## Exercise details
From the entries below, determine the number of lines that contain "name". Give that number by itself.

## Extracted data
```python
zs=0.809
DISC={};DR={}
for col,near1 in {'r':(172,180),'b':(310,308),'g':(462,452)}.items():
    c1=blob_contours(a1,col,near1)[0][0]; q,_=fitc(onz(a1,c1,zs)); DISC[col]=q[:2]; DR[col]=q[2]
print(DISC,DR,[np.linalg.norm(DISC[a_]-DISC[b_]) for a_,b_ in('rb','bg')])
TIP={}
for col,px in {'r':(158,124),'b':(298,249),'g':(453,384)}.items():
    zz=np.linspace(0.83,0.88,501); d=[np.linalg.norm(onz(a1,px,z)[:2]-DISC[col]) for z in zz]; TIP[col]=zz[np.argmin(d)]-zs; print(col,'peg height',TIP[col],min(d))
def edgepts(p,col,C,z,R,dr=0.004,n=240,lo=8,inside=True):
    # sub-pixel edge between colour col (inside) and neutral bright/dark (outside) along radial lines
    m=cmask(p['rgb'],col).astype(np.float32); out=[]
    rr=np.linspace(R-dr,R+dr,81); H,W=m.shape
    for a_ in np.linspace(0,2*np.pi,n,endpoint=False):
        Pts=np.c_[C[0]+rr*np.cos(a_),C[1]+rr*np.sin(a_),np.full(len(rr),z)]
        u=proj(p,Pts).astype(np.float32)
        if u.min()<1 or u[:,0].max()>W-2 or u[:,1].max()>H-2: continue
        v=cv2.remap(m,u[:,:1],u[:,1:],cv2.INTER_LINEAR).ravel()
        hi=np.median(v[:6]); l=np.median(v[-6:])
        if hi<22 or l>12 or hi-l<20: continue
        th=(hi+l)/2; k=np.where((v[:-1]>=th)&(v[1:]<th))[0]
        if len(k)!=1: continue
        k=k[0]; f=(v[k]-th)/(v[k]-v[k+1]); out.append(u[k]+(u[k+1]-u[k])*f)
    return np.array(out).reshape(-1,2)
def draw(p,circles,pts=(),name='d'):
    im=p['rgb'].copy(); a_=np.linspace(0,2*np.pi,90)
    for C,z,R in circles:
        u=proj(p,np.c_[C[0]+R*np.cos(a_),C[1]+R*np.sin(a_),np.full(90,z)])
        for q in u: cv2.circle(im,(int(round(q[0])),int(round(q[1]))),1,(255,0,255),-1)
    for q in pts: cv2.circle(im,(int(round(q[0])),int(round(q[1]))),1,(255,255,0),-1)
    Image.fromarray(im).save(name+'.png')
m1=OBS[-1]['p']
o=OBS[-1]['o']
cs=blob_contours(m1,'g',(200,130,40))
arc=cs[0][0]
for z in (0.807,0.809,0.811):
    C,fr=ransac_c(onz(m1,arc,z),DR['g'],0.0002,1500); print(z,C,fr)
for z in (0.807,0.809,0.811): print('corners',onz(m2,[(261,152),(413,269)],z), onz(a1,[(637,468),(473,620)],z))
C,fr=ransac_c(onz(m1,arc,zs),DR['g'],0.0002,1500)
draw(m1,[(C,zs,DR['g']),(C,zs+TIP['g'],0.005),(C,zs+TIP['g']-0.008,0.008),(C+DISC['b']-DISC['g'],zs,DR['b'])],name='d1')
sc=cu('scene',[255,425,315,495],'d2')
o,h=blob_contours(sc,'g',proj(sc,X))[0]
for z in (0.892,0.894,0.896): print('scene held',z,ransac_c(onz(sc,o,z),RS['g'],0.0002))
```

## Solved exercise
3